As imagens renascem em ecos da sua própria memória eidética, convocando uma qualidade acústica ao rasto das profundas camadas de espaços interiores a um só plano. Uma vez mais, falamos de uma ausência vectorial que permite apenas a certeza de uma continuidade, de constatações existentes apenas no perímetro mental—fulguroso, evidentemente, mas dificilmente associável a factos, tempos ou momentos da ordem do real. A imagem de um cérebro a pensar [1].
[1] Jorge Queiroz, https://vimeo.com/560485188
*English translation*
The works of Jorge Queiroz (Lisbon, 1966) multiply in the face of a vertigo of form that his lexicon revisits to potentiate a new beginning whenever the images meet with a dead end, as well as to elicit a new response from the blank, void space.

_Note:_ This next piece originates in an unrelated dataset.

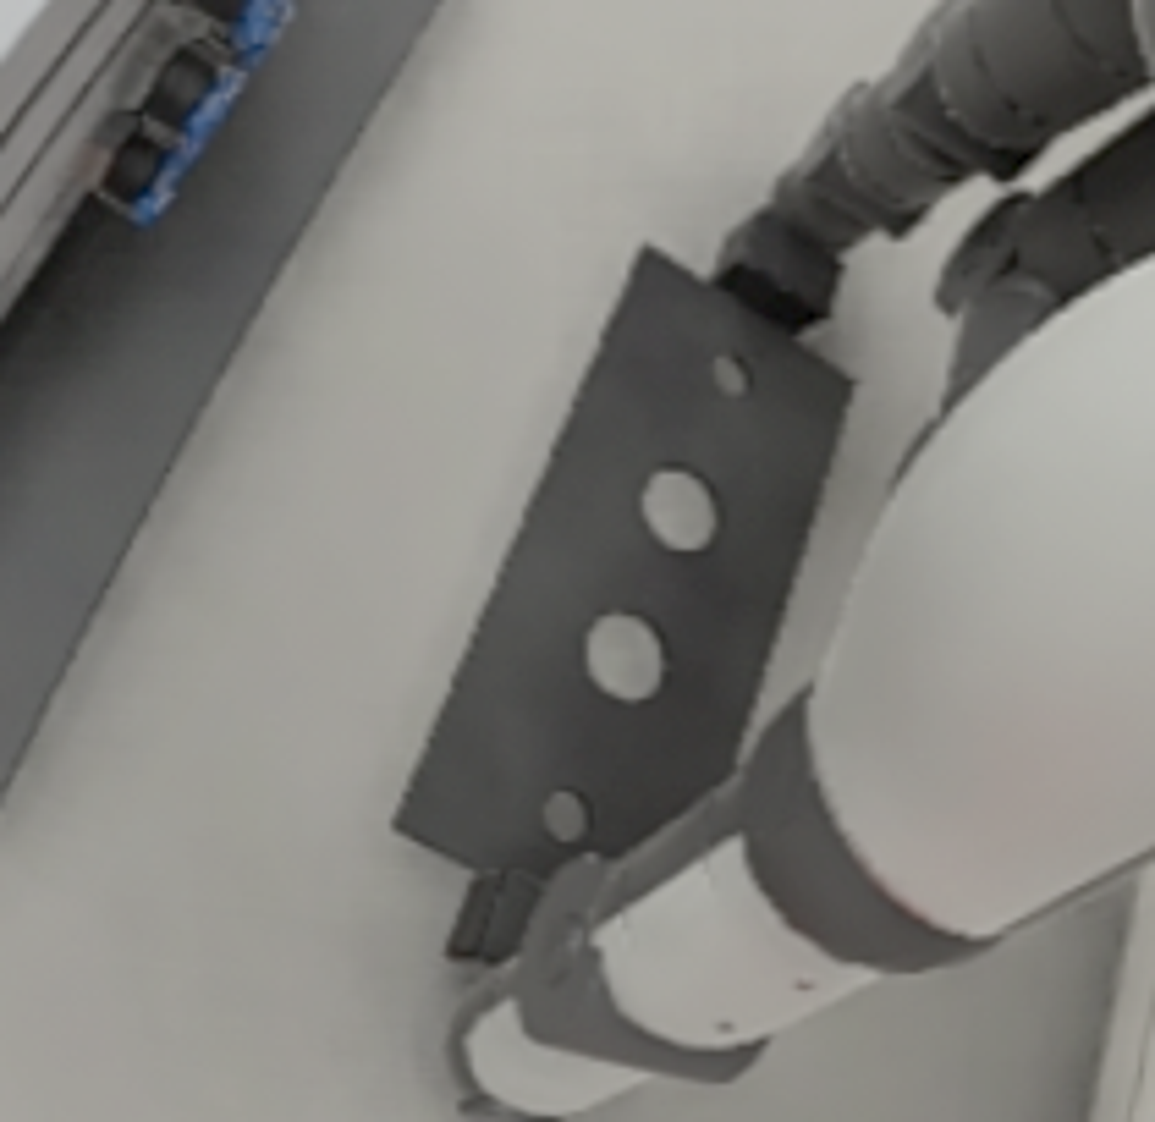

Panorama is traversed by a syncopated line in equilibrium, a distortion of the images that it reflects, and which somehow find their own pulsating silence there. While the paintings are screens (the focus of the gaze and the extension of the transforming image), each bridge of drawings and objects that punctuates them is a point of synthesis for the following one, thus perpetuating a sort of narrative fuse activated by the linear arrangement (that reveals the trace as an instrument of thought). In this practice it is not the uncanny plastic singularity that bestows a condition of evasion and pause upon the objects, it is rather the repetition of the gesture (akin to that of the drawings and paintings) over a non-bidimensional material. The paintings are tied by knots, a sort of oneiric locks, of material relationships turned into relationships of power and moments in which the randomness of a deliberate flow (endemic to the artist’s practice) is fully allowed.
Inhabited by liquid, spectral portals that are very close to pictorial abstraction (in which depth contrasts with the spatial proximity of matter, increasingly denser as it moves away), Queiroz’ paintings seem to simultaneously crumble and thicken as the gaze deconstructs them. Like the compromise between drawing and painting (a beacon for the formal organization of the images), the juxtaposition of references and styles—particularly the sporadic occurrence of figuration in the trace; the quasi-imperceptible chromatic multiplicity of the Romantic movement; or the sinuous, fin de siècle asymmetry—transforms the reading of any fleeting apparition into a pointless exercise of intellectual recognition of characters, symbols or scenes. In fact, these will always be present, either diluted in the surrounding density or apparent enough to be named.
The images are reborn in the echoes of their own eidetic memory, bringing an acoustic quality to a trace left by profound layers of spaces within a plane. Once again, there is a vectorial absence allowing only for the certainty of a continuity, of realizations existing only within the mental perimeter, whose undeniable glow can hardly be associated with facts, times or moments in the realm of the real. The image of a thinking brain [1].